3. Given that the commission’s report is not due yet, and Del Ponte herself emphasized that there are “strong, concrete suspicions but not yet incontrovertible proof,” while her comments seemed to catch the commission off guard, according to Foulkes’ interpretation, why did she make these allegations now?

I suspect this is related to the Israeli airstrikes against Syria over the weekend, and mounting pressure on the US government to arm “the rebels,” amid concerns of high-powered weapons falling into the hands of the terrorist component of “the rebels.”  Del Ponte’s remarks were probably designed to caution against rash Western military intervention, to indicate that the evidence of sarin used could go both ways (she did not rule out that the regime had also used the chemical weapon).  How much do we really know about what is going on in Syria?  How much can we discern among different armed groups, in order to supply weapons only, as John McCain advocated yesterday, to “the right people in Syria who are fighting for obviously the things we believe in”?  I think these are important questions, and I wonder if Del Ponte’s remarks were designed to slow things down after earlier news reports of chemical weapons usage by the Assad regime and Israeli airstrikes had sped up the expected decision timetable.

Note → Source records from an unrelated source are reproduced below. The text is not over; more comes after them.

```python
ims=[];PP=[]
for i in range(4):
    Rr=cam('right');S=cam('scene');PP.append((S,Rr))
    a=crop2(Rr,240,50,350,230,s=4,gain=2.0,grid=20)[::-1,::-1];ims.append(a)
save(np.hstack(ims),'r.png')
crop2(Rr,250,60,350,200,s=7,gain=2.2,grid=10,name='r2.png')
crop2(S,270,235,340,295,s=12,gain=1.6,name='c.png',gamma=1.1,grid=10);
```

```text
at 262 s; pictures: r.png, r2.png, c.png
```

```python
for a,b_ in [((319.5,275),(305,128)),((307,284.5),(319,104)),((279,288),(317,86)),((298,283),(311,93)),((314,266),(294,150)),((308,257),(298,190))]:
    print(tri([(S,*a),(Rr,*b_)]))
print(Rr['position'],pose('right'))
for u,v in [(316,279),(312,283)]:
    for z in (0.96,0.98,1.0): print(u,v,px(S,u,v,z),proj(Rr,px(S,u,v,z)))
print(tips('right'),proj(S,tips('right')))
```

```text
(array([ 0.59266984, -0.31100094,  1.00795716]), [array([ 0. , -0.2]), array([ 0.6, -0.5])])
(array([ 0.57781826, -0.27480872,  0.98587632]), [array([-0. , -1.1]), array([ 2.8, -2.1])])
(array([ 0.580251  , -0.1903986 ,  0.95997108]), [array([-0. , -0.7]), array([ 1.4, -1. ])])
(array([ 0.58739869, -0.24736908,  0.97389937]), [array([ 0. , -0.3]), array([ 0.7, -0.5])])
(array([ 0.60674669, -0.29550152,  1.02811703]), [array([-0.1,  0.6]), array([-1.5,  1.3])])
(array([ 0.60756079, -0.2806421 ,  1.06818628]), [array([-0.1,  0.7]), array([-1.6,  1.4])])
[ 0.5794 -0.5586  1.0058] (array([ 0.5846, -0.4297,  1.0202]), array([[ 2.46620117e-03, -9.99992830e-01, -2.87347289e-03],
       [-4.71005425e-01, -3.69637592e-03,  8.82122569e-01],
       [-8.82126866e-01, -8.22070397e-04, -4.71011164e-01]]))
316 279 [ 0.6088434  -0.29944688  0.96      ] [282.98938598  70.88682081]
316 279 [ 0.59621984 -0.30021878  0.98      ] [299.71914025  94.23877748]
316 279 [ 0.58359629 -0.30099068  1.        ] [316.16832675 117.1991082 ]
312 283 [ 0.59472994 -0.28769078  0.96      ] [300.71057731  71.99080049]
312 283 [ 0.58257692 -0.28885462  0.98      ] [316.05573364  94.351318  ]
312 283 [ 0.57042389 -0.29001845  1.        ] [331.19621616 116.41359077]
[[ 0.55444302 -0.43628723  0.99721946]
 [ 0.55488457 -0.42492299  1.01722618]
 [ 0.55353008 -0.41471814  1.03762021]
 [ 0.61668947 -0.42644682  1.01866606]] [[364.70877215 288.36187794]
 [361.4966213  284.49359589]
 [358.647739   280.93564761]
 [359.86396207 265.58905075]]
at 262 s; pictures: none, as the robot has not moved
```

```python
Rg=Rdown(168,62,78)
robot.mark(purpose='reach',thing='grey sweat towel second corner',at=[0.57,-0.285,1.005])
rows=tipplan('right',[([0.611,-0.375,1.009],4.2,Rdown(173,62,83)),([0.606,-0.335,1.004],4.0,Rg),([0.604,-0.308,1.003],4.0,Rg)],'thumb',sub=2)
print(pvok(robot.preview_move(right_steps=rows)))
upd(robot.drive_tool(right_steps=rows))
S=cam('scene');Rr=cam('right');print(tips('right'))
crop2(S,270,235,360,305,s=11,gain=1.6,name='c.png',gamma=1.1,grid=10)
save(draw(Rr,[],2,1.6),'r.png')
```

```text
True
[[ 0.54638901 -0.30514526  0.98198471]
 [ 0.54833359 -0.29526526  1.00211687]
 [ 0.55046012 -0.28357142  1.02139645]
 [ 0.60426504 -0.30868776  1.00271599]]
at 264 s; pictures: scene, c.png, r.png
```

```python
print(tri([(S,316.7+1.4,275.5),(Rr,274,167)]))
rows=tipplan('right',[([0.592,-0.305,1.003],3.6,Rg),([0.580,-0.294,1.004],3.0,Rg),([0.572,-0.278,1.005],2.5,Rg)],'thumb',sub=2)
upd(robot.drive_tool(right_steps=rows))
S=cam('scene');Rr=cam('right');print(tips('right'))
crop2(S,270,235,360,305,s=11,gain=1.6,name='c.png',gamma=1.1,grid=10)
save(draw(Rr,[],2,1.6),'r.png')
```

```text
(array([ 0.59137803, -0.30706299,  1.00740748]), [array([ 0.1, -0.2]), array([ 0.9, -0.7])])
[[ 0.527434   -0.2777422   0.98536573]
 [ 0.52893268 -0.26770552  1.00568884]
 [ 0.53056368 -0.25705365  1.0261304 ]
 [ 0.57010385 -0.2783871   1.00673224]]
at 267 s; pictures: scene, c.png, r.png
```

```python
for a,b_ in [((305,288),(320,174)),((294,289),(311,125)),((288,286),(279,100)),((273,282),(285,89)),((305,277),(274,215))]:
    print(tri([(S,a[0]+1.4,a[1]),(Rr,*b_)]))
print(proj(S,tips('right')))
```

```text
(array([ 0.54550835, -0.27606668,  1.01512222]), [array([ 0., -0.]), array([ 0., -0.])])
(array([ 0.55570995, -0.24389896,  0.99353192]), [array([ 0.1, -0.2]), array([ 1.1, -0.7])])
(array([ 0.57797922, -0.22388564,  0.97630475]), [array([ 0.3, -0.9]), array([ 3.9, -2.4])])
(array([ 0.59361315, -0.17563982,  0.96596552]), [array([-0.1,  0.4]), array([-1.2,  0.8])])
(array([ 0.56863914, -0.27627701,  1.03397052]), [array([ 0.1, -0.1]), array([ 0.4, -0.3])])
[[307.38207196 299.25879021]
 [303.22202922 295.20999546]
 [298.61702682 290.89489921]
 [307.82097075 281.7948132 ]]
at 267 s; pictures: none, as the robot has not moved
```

Lost: Voices of Moderation in Syria

The news of today’s abduction of two Christian metropolitan archbishops of Aleppo, the Syrian Orthodox Mor Gregorios Yuhanna Ibrahim and the Greek Orthodox Boulos Yaziji (here in English, here in Arabic), is yet another loss for the Syrian people.  Mor Grigorios Yuhanna Ibrahim has been a voice for peace and stability in Aleppo since his appointment as metropolitan there in 1979.  During the present crisis in Syria, Mor Yuhanna has advocated the need for a cessation of hostilities and a return to civil society and a political solution to the current problems.  His argument is based on the need to protect minorities, religious and ethnic, and the horrible consequences of ignoring his call are all too evident in the disappearance of these two leaders of a Middle Eastern population which many outsiders do not even know exists.

The identity of the group responsible for the abduction is not yet clear amid the broad speculations circulating.  We hope for these bishops’ swift release, for their own sake, for the sake of their flocks, and for the sake of the Syrian people.